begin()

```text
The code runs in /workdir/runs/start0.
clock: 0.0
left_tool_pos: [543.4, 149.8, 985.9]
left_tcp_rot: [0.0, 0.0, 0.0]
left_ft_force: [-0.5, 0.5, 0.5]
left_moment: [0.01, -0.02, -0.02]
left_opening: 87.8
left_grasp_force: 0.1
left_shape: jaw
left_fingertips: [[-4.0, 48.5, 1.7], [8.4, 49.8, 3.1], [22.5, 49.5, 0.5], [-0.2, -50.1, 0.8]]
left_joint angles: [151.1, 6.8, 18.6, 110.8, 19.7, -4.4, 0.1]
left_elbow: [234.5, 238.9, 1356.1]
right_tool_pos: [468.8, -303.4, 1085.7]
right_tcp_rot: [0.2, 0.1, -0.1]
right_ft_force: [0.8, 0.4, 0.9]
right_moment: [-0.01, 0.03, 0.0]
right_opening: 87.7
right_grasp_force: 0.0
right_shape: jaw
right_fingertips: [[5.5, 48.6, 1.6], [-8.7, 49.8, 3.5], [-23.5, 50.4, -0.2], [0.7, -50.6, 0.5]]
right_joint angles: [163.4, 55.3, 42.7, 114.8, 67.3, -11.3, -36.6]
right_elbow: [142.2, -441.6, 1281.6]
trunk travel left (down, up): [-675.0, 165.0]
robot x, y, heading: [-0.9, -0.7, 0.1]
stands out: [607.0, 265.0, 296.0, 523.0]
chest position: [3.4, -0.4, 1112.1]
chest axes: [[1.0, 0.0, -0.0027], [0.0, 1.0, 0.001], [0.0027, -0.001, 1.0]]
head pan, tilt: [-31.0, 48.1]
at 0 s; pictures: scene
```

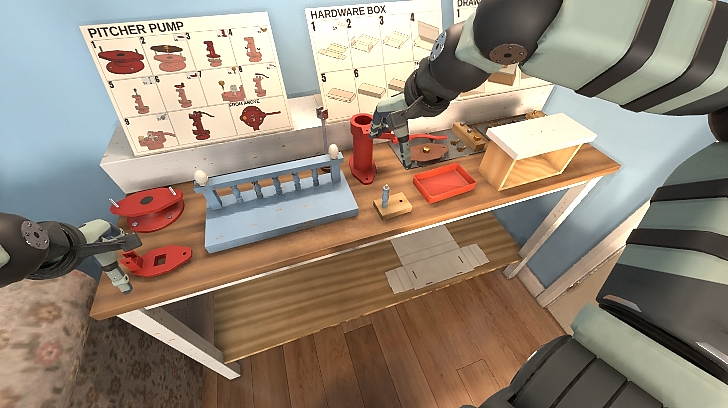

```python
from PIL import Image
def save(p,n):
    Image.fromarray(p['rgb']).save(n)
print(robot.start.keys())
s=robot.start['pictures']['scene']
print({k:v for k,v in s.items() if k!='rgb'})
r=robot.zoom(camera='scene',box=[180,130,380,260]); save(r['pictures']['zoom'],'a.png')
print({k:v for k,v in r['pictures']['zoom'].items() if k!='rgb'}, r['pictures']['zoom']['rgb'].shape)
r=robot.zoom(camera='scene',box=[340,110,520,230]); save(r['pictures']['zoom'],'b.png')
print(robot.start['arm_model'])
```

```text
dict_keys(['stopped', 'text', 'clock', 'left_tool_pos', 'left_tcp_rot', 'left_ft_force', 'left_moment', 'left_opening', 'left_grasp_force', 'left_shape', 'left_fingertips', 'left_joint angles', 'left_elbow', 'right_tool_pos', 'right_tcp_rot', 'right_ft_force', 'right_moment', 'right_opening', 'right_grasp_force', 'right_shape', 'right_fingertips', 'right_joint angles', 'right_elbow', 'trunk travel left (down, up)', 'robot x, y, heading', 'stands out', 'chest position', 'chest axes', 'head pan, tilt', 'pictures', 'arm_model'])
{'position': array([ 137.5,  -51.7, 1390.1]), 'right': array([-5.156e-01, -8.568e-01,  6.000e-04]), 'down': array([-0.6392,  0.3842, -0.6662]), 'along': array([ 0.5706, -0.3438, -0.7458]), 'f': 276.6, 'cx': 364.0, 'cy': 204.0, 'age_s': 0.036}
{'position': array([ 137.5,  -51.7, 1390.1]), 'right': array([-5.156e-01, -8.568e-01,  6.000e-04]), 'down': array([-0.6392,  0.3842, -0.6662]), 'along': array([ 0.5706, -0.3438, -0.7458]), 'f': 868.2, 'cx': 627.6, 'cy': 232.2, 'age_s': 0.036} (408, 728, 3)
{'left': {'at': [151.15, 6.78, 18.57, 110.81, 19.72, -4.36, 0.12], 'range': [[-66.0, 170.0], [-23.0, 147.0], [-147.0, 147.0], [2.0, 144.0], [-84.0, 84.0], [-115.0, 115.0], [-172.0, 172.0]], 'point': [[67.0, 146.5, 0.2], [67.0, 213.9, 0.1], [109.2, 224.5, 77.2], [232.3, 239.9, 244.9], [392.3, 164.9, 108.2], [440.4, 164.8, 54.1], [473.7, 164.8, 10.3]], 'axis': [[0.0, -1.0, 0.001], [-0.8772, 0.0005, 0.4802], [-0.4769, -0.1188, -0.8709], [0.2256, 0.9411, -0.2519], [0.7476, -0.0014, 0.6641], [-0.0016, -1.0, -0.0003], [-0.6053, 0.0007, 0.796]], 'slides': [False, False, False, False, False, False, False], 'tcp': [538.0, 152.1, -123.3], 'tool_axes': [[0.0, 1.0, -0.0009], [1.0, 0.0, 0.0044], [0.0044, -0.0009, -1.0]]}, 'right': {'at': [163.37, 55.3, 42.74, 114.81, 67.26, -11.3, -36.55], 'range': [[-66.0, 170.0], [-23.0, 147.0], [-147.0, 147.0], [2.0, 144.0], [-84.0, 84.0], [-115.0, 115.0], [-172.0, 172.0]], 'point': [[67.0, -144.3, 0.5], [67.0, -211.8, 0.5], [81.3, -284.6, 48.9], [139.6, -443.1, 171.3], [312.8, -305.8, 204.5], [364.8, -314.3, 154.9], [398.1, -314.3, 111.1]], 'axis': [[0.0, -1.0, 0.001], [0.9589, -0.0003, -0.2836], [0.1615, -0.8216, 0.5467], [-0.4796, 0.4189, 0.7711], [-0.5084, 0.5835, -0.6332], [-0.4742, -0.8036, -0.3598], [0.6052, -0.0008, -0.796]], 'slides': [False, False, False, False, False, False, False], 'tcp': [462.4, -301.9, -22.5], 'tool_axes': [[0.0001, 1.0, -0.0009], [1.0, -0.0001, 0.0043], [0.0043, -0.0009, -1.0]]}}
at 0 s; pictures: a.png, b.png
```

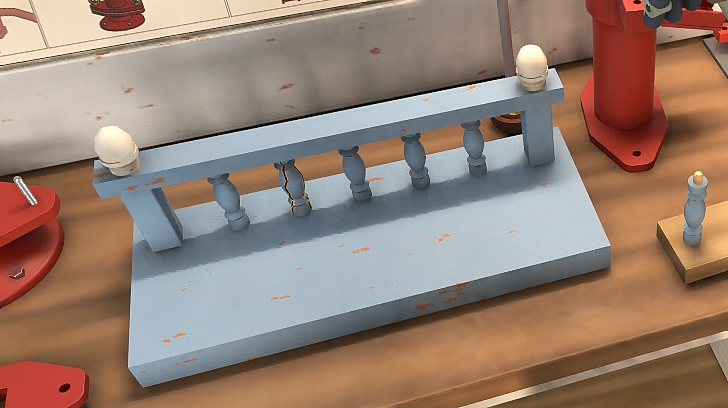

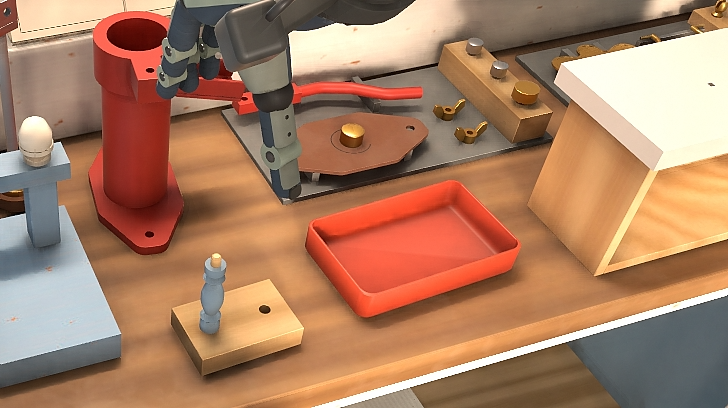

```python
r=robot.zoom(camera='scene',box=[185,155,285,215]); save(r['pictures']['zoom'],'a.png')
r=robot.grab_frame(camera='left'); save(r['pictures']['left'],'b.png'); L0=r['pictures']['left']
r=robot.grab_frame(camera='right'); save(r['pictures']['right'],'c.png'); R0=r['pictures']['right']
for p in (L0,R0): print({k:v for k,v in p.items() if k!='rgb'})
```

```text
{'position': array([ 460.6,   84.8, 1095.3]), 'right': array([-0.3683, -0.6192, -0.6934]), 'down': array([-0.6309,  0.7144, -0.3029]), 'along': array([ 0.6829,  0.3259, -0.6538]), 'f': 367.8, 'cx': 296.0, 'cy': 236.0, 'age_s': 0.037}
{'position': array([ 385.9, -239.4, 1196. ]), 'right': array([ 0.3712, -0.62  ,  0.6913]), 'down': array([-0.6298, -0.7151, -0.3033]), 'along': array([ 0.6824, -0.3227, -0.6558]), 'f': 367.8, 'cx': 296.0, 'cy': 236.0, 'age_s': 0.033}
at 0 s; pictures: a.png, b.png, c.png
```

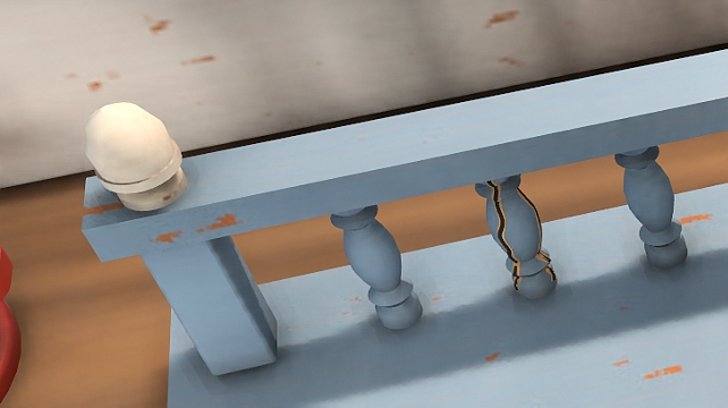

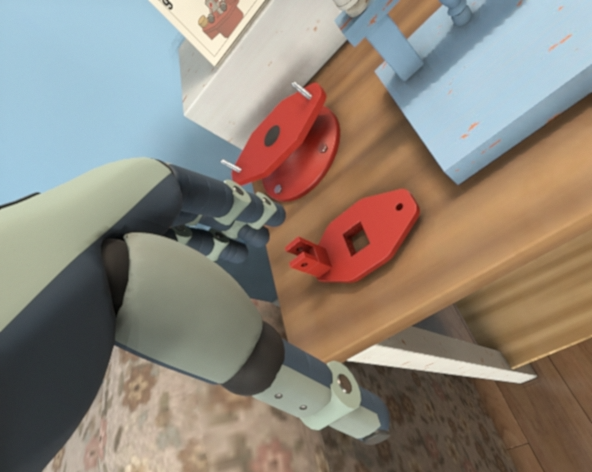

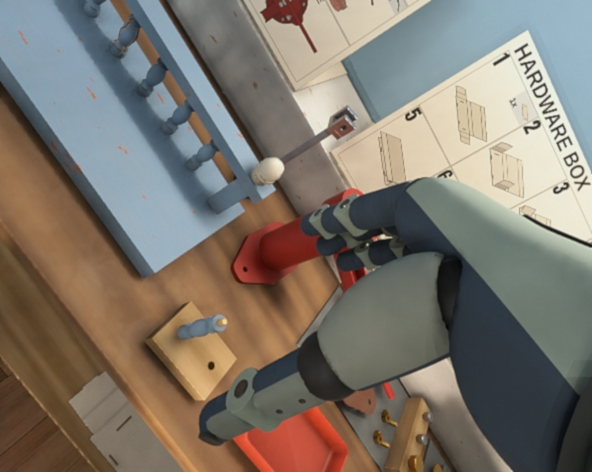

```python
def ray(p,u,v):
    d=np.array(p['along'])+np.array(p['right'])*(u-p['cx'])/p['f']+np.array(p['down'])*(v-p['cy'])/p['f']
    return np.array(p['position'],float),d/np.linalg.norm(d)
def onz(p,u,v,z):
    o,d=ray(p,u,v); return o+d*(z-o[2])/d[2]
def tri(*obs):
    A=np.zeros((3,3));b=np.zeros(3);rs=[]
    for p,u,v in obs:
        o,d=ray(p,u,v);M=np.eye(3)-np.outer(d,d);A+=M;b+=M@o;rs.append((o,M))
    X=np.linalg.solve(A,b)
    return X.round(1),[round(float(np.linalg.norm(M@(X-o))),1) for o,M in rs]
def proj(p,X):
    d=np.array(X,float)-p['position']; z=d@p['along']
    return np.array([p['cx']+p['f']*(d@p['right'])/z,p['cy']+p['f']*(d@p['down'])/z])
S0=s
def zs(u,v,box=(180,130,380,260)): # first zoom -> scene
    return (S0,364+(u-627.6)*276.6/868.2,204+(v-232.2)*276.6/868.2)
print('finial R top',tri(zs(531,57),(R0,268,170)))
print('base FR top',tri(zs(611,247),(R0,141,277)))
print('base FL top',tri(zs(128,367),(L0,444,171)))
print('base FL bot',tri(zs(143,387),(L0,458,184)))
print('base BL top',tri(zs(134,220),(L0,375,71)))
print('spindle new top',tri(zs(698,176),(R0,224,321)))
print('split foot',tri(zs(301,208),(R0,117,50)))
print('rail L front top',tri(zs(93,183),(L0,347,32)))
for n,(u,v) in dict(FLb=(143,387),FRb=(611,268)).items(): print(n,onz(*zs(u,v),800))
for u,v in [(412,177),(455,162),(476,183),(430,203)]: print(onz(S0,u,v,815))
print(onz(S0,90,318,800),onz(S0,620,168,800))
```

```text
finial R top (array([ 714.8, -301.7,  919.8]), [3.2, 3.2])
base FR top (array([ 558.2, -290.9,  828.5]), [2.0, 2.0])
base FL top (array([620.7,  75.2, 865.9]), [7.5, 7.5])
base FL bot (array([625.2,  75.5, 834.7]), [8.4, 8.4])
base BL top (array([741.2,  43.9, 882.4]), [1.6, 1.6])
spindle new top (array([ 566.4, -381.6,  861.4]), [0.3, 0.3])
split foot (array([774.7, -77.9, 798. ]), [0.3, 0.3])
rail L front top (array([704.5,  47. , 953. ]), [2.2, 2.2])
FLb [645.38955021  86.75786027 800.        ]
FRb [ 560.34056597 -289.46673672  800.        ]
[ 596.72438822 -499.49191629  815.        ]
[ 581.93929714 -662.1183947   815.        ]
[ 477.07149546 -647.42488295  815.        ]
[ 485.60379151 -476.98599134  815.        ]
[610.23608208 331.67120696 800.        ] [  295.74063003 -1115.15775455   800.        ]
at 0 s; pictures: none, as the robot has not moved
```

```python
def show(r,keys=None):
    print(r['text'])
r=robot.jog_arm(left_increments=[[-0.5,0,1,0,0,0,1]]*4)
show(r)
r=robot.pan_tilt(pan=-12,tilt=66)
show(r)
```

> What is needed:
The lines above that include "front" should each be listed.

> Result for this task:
print('rail L front top',tri(zs(93,183),(L0,347,32)))
rail L front top (array([704.5,  47. , 953. ]), [2.2, 2.2])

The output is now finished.